Products of several commutators in a Lie nilpotent associative algebra

Let $F$ be a field of characteristic $\ne 2,3$ and let $A$ be a unital associative $F$-algebra. Define a left-normed commutator $[a_1, a_2, \dots , a_n]$ $(a_i \in A)$ recursively by $[a_1, a_2] = a_1 a_2 - a_2 a_1$, $[a_1, \dots , a_{n-1}, a_n] = [[a_1, \dots , a_{n-1}], a_n]$ $(n \ge 3)$. For $n \ge 2$, let $T^{(n)} (A)$ be the two-sided ideal in $A$ generated by all commutators $[a_1, a_2, \dots , a_n]$ ($a_i \in A )$. Define $T^{(1)} (A) = A$. Let $k, \ell$ be integers such that $k > 0$, $0 \le \ell \le k$. Let $m_1, \dots , m_k$ be positive integers such that $\ell$ of them are odd and $k - \ell $ of them are even.
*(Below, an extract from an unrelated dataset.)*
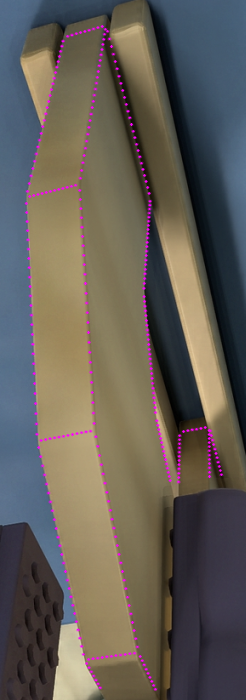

Let $N_{k \ell} = \sum_{i=1}^k m_i -2k + \ell + 2 $. The aim of the present note is to show that, for any positive integers $m_1, \dots , m_k$, in general, \[ T^{(m_1)} (A) \dots T^{(m_k)} (A) \nsubseteq T^{(N_{k \ell} +1)} (A). \] It is known that if $\ell < k$ (that is, if at least one of $m_i$ is even) then, for each $A$, \begin{equation*} \label{evenabstr} T^{(m_1)} (A) \dots T^{(m_k)} (A) \subseteq T^{(N_{k \ell} )} (A) \end{equation*} so our result cannot be improved if $\ell <k$. Let $N_k = \sum_{i=1}^k m_i -k+1$. Recently Dangovski has proved that if $m_1, \dots , m_k$ are any positive integers then, in general, \[ T^{(m_1)} (A) \dots T^{(m_k)} (A) \nsubseteq T^{(N_k+1)} (A) . \] Since $ N_{k \ell} = N_k - (k - \ell -1)$, Dangovski's result is stronger than ours if $\ell = k$ and is weaker than ours if $\ell \le k-2$; if $\ell = k-1$ then $N_k = N_{k (k-1)}$ so both results coincide. It is known that if $\ell = k$ (that is, if all $m_i$ are odd) then, for each $A$, \begin{equation*} \label{alloddabstr} T^{(m_1)} (A) \dots T^{(m_k)} (A) \subseteq T^{(N_k)} (A) \end{equation*} so in this case Dangovski's result cannot be improved.